This photograph shows the Clan Galbraith, a Norwegian four-masted steel bark, ashore near Flying Point Beach in Water Mill.
Russell & Company’s construction of the ship finished on Feb. 1, 1894, in Port Glasgow, Scotland. The Clan Galbraith weighed 2,149 tons and measured 282 feet in length. While en route to New York from Bristol, England, the ship encountered heavy fog and ran aground in Water Mill, landing broadside in the early morning of Saturday, July 22, 1916.
The incident caused quite the stir on the South Fork, drawing crowds of locals and vacationing families for miles. In her book “Ship Ashore!” Jeannette Edwards Rattray described the scene: “So many visitors came that the beach ‘seemed like Riverhead Fair in the old days.’ ”
The East Hampton Star reported six days later that “thousands of spectators” had come to the beach to see the ship. People arrived in carriages, touring cars, and some on horseback. Many came with picnic baskets in hand, intending to make a day of it.

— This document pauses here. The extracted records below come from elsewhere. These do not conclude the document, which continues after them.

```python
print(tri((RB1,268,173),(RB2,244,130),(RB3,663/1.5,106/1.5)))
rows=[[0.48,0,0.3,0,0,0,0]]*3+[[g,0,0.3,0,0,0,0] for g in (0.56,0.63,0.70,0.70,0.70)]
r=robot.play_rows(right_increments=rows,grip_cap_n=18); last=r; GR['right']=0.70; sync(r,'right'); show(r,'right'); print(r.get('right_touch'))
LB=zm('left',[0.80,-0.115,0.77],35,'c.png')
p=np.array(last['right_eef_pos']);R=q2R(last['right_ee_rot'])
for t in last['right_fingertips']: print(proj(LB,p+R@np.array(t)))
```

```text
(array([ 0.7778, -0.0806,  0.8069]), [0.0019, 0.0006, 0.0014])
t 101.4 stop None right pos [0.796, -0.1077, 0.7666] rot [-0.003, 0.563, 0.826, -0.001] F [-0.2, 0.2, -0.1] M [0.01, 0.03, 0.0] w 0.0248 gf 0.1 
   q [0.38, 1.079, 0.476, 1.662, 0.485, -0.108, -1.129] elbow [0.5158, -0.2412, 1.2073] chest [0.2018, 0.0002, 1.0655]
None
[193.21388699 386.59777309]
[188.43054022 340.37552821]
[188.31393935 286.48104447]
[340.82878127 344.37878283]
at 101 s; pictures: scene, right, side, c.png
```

Capt. A.E. Olsen and the crew elected to remain on board while awaiting their release from the sand. The large bark was stuck in only three feet of water for another two weeks before being successfully floated out on Aug. 4, fortunately without damage to its hull.
The Clan Galbraith’s luck ran out west of Ireland only a year later during a voyage from Philadelphia to Birkenhead, England, while carrying cargo of oil and wax. The bark was captured by a German submarine and deliberately sunk in early 1917, but there were no casualties.
The Clan Galbraith is believed to be one of the largest ships ever stranded on the shores of Long Island.
Mayra Scanlon was until recently a librarian and archivist in the East Hampton Library’s Long Island Collection. She’s now with the Rogers Memorial Library in Southampton.